Проснулась я от веселого щебета птиц над головой. Они сидели на ветвях и удивленно поблескивали круглыми глазками. Да, для них я представляла интересную картину. Грязная, растрепанная, исцарапанная, в одежде висящей на мне лохмотьями сквозь которое видно голое тело. Красавица, что ни говори. Я зашлась в истеричном смехе. Птицы вспорхнули со своих веток, а я каталась по земле и не могла успокоиться. Обессилев, я наконец замолкла. С трудом села, прислонившись к стволу. Оглянулась. Береза. На меня хлынул освежающий поток. Я закрыла глаза и отдалась этому чувству родства. С некоторых пор береза ассоциировалась у меня с Борвесом и чувством покоя. Её близость придавала сил и уверенности. Их я сейчас и почувствовала.
***
Я брела по лесу. Становилось всё темнее. Не потому что сумерки наступали. Лес становился всё гуще и глуше. Я уходила в сторону от дороги где остались мои похитители. Знала, что могу зайти в самую непролазную чащу, но заставить себя двигаться обратно, чтобы быть ближе к жилью не могла. Вот оно русское авось в полном своем выражении. Авось выйду на тропу. Авось найду домик в лесу. Авось выйду к людям. Другим людям. Не велиарам.

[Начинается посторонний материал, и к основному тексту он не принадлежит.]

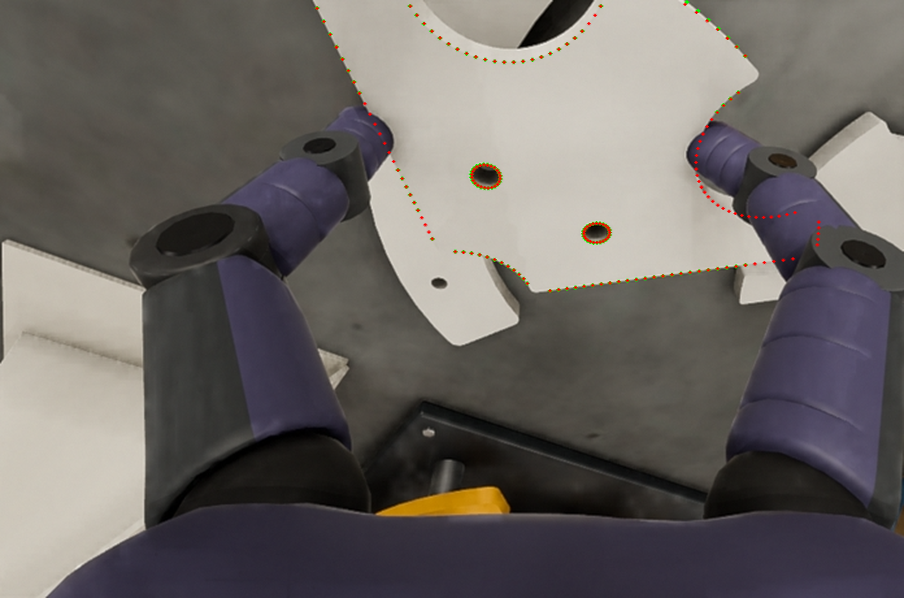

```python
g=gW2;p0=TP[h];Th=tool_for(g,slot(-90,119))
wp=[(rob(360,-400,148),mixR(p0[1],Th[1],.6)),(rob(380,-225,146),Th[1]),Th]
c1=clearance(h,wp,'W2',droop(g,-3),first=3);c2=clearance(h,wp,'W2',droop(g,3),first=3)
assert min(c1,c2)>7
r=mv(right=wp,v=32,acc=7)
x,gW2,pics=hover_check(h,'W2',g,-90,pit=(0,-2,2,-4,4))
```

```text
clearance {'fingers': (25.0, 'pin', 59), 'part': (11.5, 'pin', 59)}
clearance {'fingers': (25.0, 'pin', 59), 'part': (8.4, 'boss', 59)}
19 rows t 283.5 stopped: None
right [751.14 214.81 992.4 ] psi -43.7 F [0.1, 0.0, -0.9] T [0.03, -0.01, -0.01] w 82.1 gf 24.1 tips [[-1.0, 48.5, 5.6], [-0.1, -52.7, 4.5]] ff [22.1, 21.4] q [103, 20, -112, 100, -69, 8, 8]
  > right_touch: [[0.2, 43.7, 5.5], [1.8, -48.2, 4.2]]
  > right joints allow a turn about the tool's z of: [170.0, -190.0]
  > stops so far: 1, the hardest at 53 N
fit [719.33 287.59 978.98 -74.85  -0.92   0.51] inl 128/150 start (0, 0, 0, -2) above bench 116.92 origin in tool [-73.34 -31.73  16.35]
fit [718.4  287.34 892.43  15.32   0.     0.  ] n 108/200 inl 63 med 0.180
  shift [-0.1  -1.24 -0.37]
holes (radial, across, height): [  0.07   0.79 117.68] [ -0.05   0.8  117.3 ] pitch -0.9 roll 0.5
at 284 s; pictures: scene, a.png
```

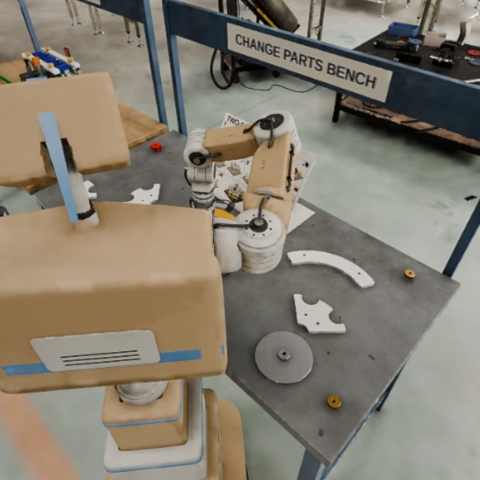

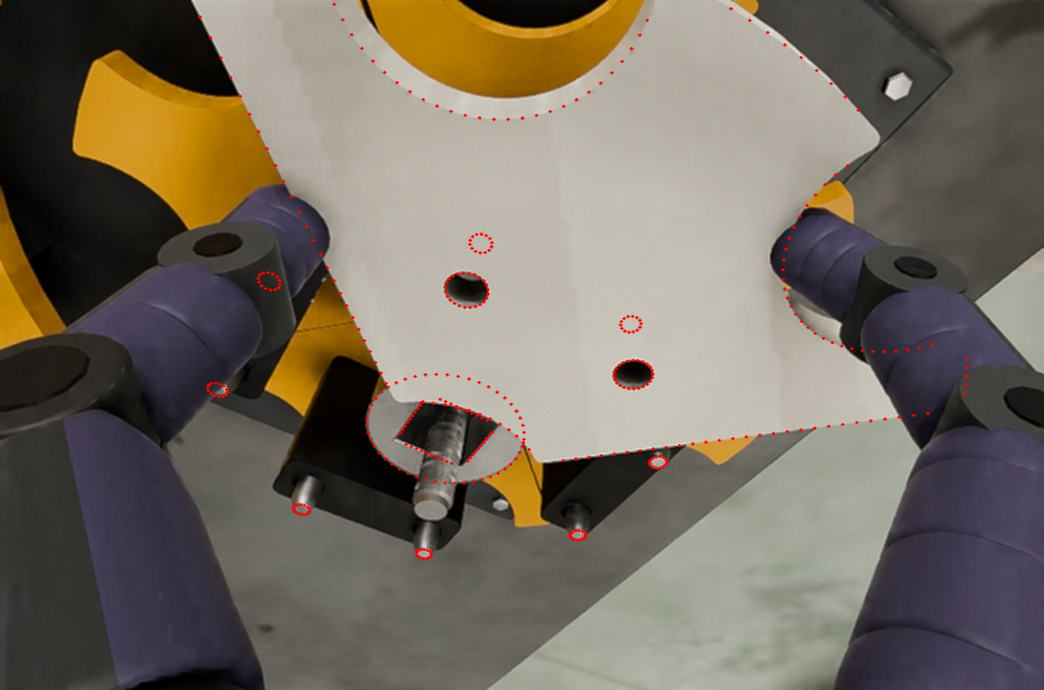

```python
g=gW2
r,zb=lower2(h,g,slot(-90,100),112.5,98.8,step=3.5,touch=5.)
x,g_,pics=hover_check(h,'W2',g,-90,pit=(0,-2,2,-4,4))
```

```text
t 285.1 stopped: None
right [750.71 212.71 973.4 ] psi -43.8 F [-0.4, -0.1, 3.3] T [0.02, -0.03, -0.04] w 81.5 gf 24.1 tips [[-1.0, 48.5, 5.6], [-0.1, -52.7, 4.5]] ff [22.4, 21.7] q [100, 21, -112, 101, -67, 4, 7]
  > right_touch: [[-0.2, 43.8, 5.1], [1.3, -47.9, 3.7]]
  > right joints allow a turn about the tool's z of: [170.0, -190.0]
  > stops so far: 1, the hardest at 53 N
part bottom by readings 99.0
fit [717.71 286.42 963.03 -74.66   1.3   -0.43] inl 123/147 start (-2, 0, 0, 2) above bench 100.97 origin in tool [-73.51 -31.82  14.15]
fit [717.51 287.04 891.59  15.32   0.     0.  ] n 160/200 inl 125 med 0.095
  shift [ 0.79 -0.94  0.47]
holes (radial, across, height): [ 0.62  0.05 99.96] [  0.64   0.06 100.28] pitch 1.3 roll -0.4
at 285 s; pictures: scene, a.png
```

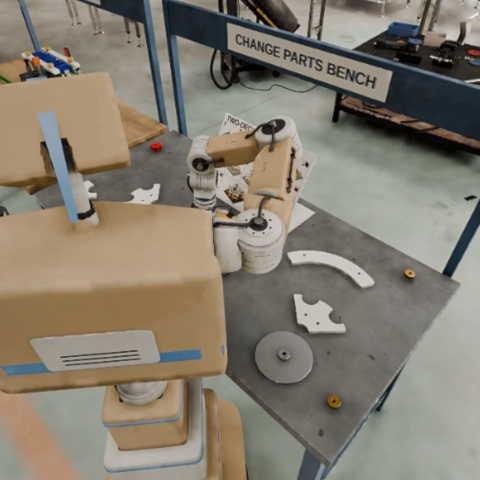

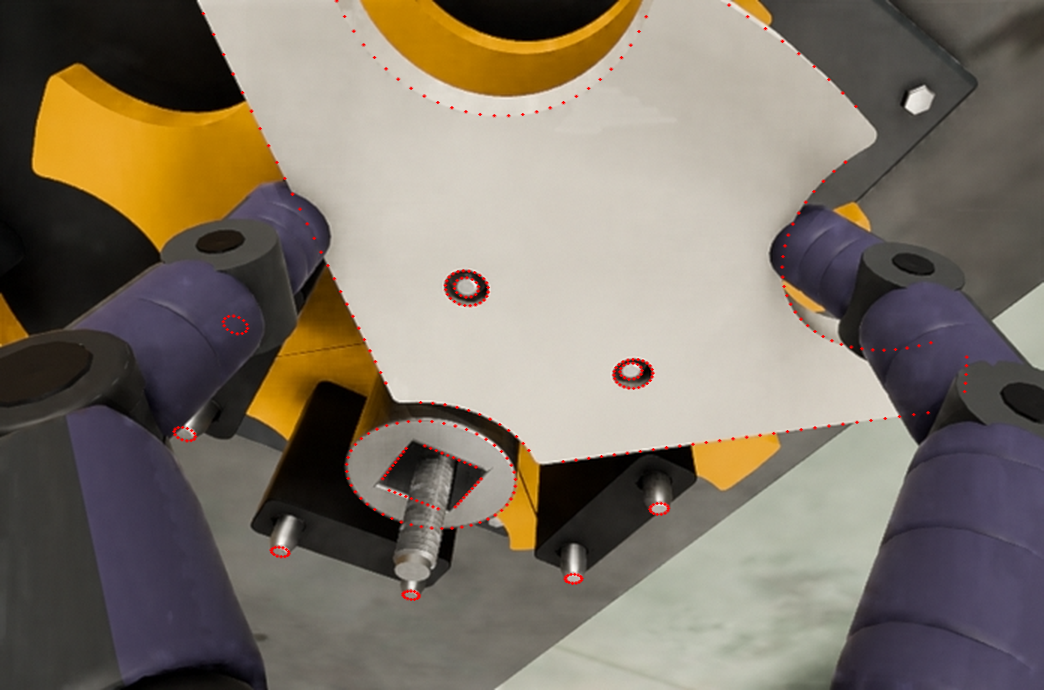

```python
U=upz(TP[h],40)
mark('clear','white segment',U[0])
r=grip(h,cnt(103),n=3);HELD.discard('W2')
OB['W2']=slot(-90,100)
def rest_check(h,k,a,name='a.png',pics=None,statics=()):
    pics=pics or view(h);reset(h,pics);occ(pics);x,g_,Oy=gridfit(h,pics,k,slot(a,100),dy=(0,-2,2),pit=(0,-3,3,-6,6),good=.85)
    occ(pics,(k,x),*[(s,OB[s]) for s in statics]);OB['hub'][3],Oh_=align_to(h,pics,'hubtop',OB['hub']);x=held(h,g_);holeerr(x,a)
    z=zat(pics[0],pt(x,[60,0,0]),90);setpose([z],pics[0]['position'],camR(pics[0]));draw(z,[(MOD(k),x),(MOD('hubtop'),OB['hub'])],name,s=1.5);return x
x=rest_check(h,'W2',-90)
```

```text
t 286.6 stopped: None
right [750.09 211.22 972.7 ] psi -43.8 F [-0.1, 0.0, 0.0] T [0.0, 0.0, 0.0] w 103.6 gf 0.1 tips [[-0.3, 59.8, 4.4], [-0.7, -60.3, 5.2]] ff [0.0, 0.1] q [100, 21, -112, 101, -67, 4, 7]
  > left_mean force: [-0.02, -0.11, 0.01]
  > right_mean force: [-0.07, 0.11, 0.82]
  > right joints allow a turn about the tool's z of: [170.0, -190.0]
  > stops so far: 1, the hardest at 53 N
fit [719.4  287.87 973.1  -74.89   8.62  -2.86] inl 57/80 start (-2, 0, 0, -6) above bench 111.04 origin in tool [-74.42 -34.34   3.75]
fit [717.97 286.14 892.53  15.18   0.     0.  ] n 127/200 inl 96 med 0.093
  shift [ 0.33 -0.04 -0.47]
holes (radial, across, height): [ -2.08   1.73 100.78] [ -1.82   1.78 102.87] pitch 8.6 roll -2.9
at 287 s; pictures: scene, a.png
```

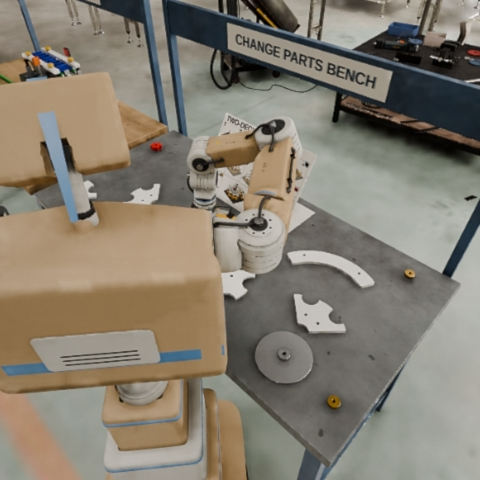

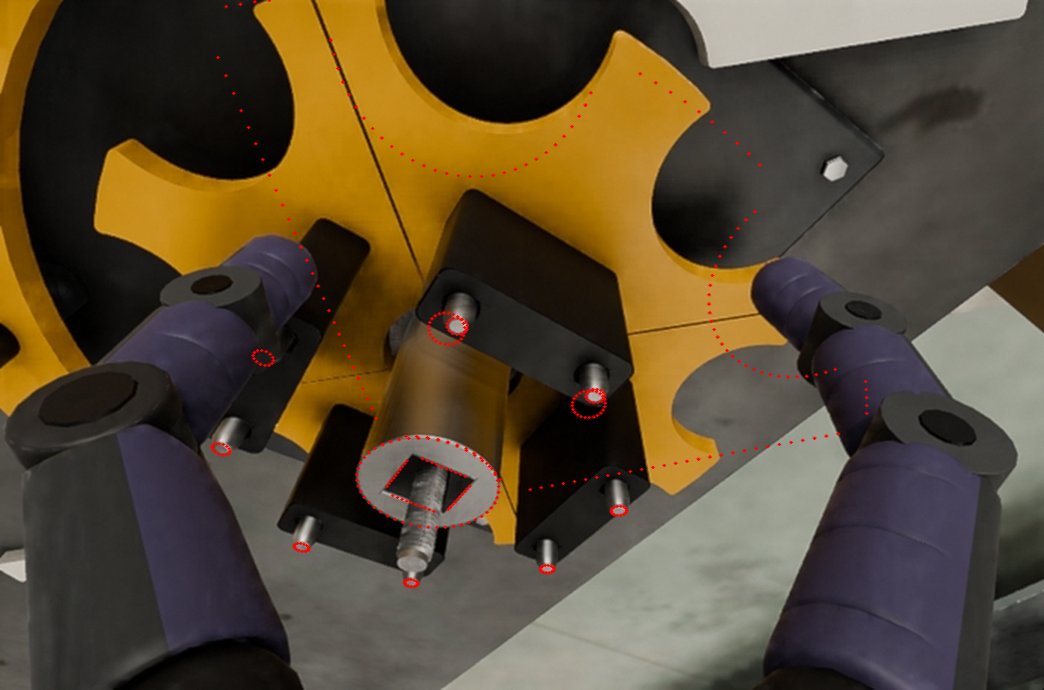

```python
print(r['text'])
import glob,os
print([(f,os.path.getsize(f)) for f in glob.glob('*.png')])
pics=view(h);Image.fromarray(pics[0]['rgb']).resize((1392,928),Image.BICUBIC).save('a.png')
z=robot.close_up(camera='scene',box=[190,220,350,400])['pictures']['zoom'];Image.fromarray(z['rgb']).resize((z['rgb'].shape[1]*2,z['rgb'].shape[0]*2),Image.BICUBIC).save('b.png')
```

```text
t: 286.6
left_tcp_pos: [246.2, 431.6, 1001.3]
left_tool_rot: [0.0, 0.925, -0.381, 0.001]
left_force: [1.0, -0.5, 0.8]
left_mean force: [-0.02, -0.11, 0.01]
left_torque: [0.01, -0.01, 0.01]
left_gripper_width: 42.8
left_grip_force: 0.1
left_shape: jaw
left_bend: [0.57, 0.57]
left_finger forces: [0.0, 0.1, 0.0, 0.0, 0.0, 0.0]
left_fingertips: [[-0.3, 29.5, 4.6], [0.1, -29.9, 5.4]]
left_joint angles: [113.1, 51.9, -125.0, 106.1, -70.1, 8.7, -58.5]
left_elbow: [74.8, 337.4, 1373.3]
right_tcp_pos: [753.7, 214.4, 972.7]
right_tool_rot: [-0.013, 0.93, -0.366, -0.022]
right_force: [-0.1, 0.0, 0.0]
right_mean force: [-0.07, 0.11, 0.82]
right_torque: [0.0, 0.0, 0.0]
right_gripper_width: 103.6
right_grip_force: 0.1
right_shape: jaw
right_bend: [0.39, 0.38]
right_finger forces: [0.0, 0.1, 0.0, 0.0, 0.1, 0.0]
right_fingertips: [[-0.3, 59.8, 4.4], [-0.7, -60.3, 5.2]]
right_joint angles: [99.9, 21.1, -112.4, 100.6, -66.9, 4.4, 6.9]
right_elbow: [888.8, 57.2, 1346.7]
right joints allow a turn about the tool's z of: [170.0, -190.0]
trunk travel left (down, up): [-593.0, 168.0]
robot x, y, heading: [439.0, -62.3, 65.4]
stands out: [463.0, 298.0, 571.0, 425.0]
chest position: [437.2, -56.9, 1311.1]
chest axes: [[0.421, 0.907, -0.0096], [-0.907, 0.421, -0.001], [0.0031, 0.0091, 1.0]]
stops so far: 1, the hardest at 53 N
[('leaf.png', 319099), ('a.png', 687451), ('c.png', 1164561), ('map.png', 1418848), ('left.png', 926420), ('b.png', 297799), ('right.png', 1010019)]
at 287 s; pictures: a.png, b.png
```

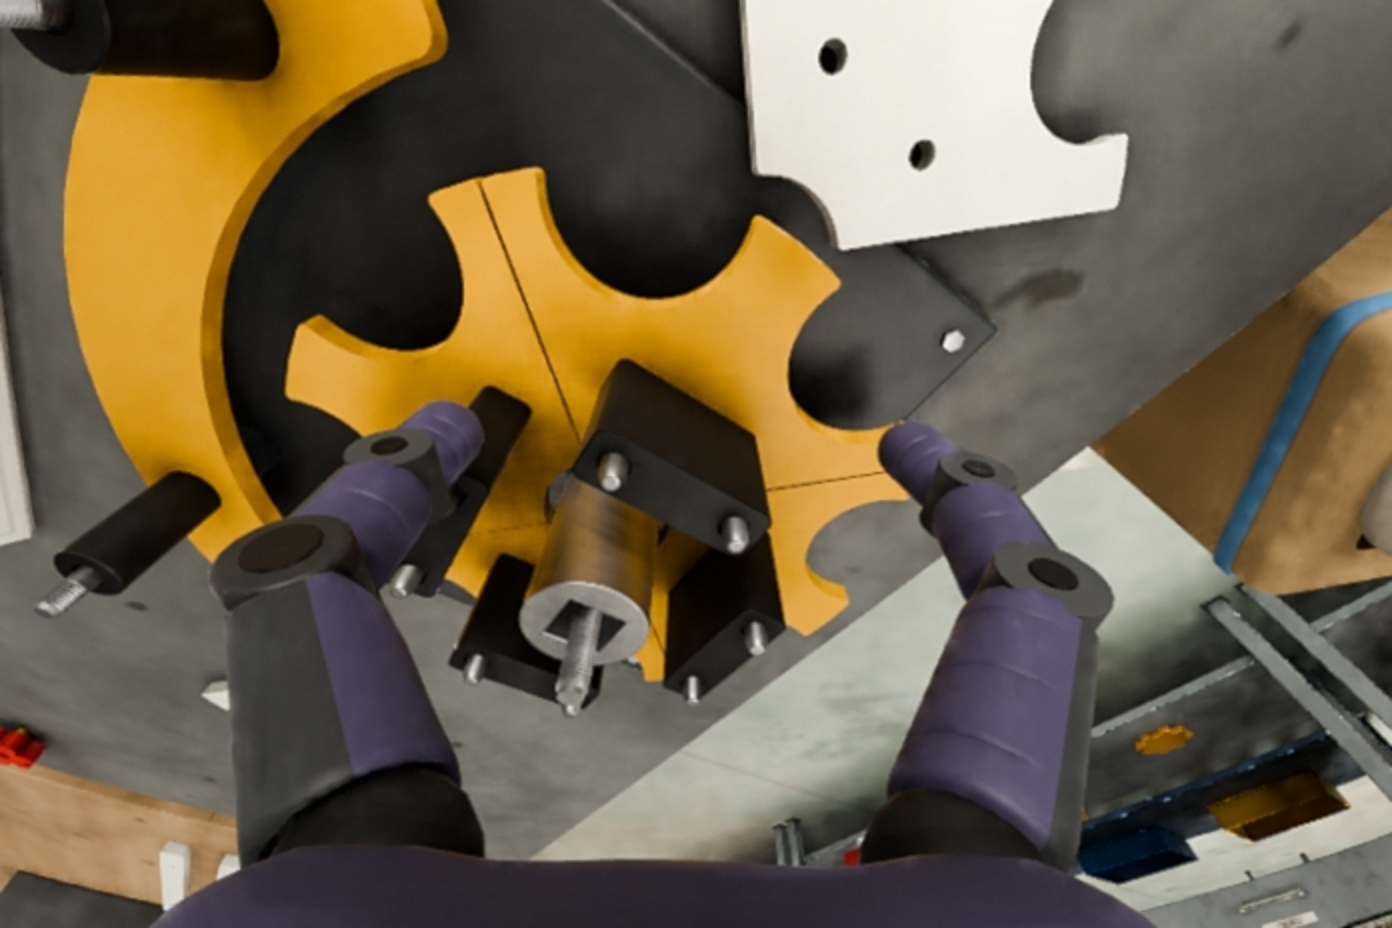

Ноги нещадно болели. Ступни были изранены в кровь. Еще у березы я оторвала полосу ткани от подола и обмотала ноги. Это мало помогало. Раны были не залечены. Тратить силы пытаясь сделать невозможное не стала. Только слегка убрала болевые ощущения. Раны на руках медленно заживали, покрывались тонким слоем новой кожи.
Набрела на несколько кустиков ягод. Малина. Откуда здесь в этой чащобе взялась малина? Но отвечать на этот вопрос самой себе не стала. Съела. Мало, только раздразнила голод. Очень хотелось пить. Но ручья поблизости никакого не видно и не слышно. Подумала, если мне сейчас встретится какой нибудь зверь, даже бешеный заяц, я буду для него легкой добычей. Ни физических сил ни внутренних практически не осталось. Я шла до конца дня, когда было уже практически не видно куда наступаю, свалилась в банальном голодном обмороке. Всё таки четыре дня голодовки — много даже для меня.
— Пей, — услышала тихий голос. Ну вот, уже галлюцинации слуховые пошли, подумала я и почувствовала возле губ что-то холодное. Судорожно дернулась, но меня удержали и в горло полилась влага. Кисленькая. Я сделала глоток. И уже не обращая внимание на то, что это может быть всего лишь моим миражом стала глотать. Пусть это все не взаправду, хотя бы в отключке напьюсь.
В следующий раз я очнулась и открыла глаза.
Напротив меня стояла молодая женщина с каштановыми волосами и зелеными глазами. Одета она была привычно для моего глаза — юбка до икр, блуза с завязочками, как в некоторых народных костюмах, с широкими рукавами стягивающимися к запястьям и передник. Ни дать ни взять молодка из села. Только бледная немного. Она улыбалась доброй улыбкой и протягивала мне кружку из бересты.
— Пей, тебе сейчас надо много пить.
Я с удовольствием напилась, по вкусу клюквенным напитком. Неужели я до самого болота добрела? С облегчением откинулась на мягкие подушки. Я лежала на узкой удобной кровати, покрытой свежим бельем. Надо мной деревянные балки. Стены из свежеобтёсанного дерева. Деревенская изба? Откуда она здесь в лесу?
— Где я? — попыталась спросить, но голос пока меня не слушался и вышел хрип.
— Молчи пока, отдыхай, тебе надо еще несколько дней полежать.
Я вопросительно смотрела на неё. Она поняла, вздохнула и ответила, улыбка не сошла с губ, но была уже какой-то приклеенной.
— У меня ты в лесном доме. Ягия меня зовут.